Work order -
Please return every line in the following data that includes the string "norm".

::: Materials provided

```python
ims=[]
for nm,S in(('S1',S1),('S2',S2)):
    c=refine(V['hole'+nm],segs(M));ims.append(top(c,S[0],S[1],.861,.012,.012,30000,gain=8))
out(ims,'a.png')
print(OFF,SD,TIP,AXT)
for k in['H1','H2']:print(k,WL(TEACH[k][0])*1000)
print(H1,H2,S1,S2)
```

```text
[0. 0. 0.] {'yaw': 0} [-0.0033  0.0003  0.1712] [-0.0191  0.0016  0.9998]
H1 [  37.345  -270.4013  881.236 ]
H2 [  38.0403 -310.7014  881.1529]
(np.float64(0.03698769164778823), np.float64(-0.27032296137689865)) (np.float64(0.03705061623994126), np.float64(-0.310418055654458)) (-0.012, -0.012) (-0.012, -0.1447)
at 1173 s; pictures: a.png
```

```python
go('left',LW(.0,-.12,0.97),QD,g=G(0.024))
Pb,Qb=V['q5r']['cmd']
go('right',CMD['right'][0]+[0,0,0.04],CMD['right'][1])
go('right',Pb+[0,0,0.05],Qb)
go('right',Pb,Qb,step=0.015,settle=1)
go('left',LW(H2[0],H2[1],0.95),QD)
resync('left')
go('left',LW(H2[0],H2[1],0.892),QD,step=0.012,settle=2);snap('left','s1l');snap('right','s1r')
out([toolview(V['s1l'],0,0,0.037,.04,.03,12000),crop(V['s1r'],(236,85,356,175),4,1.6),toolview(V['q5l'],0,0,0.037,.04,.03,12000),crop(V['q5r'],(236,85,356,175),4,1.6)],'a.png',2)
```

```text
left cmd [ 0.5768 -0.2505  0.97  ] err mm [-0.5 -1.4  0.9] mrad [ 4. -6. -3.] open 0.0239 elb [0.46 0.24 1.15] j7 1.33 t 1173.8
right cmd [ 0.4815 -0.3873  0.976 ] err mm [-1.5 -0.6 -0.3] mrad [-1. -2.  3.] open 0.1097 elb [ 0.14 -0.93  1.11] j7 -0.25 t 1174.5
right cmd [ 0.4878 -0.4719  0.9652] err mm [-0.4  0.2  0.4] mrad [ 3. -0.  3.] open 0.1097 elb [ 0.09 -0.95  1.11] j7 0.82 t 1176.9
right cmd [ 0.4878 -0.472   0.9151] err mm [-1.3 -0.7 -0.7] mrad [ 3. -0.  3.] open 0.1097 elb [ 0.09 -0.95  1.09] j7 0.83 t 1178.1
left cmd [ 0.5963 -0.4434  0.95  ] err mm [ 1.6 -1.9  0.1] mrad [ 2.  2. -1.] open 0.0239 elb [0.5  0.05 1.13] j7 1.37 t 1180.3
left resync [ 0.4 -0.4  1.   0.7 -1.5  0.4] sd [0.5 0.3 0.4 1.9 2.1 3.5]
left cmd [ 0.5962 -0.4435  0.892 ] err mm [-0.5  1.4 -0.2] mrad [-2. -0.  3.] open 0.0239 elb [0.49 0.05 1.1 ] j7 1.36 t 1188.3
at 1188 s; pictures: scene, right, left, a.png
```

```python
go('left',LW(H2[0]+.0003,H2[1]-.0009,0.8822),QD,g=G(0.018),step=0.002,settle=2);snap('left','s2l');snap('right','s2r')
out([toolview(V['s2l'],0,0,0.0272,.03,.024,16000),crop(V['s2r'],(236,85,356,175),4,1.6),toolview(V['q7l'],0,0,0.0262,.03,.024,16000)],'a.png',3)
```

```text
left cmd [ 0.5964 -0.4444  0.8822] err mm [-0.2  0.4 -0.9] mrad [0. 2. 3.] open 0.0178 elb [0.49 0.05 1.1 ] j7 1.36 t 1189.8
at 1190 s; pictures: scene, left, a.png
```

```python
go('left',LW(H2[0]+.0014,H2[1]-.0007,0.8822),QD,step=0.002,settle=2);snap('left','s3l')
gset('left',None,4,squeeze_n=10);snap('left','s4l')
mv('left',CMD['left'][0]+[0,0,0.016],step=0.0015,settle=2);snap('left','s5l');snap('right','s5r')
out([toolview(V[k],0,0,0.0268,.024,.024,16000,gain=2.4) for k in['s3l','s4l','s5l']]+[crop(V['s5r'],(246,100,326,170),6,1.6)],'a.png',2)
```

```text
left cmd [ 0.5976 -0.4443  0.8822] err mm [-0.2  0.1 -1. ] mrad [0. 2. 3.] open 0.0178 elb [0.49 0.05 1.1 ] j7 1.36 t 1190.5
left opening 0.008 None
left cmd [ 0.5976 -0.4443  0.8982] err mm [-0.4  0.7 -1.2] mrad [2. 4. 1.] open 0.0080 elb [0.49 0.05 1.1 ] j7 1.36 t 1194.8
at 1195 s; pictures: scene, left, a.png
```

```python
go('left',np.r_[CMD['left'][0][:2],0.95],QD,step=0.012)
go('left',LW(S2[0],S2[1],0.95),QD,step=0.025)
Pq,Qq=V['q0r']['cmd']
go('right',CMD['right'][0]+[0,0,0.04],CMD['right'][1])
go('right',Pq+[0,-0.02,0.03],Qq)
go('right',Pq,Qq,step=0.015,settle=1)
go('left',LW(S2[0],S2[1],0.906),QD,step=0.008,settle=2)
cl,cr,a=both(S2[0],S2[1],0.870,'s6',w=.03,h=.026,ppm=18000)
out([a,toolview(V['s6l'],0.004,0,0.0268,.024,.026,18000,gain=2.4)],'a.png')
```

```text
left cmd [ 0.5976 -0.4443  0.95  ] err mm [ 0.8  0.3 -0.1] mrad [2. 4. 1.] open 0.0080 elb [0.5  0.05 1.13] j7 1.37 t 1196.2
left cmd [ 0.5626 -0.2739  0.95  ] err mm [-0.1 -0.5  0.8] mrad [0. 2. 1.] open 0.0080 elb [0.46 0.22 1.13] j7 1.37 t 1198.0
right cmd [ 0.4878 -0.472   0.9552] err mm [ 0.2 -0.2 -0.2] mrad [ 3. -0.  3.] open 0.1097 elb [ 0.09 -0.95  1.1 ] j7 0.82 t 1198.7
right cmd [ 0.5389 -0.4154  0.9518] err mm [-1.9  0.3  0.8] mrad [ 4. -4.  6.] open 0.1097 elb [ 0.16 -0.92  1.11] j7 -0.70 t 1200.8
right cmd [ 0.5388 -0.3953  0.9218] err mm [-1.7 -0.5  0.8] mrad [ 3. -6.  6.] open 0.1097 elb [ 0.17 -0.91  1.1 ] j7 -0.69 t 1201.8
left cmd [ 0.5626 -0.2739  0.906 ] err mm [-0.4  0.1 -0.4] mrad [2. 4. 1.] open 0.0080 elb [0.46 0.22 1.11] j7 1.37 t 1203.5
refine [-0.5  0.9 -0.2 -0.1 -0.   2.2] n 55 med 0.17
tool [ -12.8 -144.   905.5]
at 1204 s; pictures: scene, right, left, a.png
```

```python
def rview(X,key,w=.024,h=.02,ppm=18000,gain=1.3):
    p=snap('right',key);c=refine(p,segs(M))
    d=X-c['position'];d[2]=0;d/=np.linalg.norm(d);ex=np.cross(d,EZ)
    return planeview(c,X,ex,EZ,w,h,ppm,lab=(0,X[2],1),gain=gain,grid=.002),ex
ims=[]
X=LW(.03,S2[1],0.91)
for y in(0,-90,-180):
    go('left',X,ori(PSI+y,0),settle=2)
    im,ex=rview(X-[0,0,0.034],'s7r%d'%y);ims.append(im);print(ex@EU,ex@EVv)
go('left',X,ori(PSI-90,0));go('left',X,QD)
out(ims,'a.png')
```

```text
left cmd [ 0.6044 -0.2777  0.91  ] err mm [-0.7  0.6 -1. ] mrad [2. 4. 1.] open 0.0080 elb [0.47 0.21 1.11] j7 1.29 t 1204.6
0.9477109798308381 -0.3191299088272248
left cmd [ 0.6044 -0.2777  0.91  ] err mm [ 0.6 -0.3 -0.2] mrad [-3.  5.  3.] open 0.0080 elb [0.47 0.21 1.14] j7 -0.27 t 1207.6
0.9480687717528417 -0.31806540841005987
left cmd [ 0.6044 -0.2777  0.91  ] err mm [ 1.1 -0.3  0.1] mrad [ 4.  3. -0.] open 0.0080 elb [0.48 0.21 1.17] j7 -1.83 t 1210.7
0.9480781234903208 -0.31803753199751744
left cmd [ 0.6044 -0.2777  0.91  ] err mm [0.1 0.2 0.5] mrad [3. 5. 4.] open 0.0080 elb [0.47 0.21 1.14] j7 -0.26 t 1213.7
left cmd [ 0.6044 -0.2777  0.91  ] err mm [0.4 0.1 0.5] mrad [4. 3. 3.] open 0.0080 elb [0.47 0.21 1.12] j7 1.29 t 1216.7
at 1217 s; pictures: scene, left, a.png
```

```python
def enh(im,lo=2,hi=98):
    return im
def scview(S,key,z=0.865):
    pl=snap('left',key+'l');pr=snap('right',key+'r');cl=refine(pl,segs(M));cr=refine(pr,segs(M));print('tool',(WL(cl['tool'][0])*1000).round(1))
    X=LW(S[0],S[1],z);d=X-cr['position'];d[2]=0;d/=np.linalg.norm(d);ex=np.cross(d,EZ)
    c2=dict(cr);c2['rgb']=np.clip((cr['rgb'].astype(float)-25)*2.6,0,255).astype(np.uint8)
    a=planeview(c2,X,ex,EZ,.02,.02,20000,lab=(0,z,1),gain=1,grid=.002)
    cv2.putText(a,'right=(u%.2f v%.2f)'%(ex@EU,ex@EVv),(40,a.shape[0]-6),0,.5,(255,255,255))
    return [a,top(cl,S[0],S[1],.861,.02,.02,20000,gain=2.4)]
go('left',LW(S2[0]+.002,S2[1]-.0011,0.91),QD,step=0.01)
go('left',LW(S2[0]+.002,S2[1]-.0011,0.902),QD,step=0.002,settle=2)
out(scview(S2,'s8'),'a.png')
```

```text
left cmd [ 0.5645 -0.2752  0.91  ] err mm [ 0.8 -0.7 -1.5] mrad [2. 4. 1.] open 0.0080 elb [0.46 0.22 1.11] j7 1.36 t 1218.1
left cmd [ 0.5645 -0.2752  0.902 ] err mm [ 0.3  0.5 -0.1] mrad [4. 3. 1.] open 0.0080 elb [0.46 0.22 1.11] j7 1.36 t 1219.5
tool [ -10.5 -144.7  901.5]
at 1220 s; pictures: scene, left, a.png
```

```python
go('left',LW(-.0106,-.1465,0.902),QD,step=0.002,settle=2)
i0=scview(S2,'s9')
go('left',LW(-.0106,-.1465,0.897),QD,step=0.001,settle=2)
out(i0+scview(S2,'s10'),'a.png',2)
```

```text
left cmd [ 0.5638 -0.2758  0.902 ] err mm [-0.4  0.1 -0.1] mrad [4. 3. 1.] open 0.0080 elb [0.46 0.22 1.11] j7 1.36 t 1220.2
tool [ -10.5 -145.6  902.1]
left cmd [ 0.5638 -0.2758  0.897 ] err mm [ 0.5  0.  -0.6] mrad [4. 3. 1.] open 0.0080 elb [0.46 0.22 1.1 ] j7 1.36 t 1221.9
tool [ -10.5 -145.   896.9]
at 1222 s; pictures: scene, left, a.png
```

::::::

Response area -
    d=X-c['position'];d[2]=0;d/=np.linalg.norm(d);ex=np.cross(d,EZ)
    X=LW(S[0],S[1],z);d=X-cr['position'];d[2]=0;d/=np.linalg.norm(d);ex=np.cross(d,EZ)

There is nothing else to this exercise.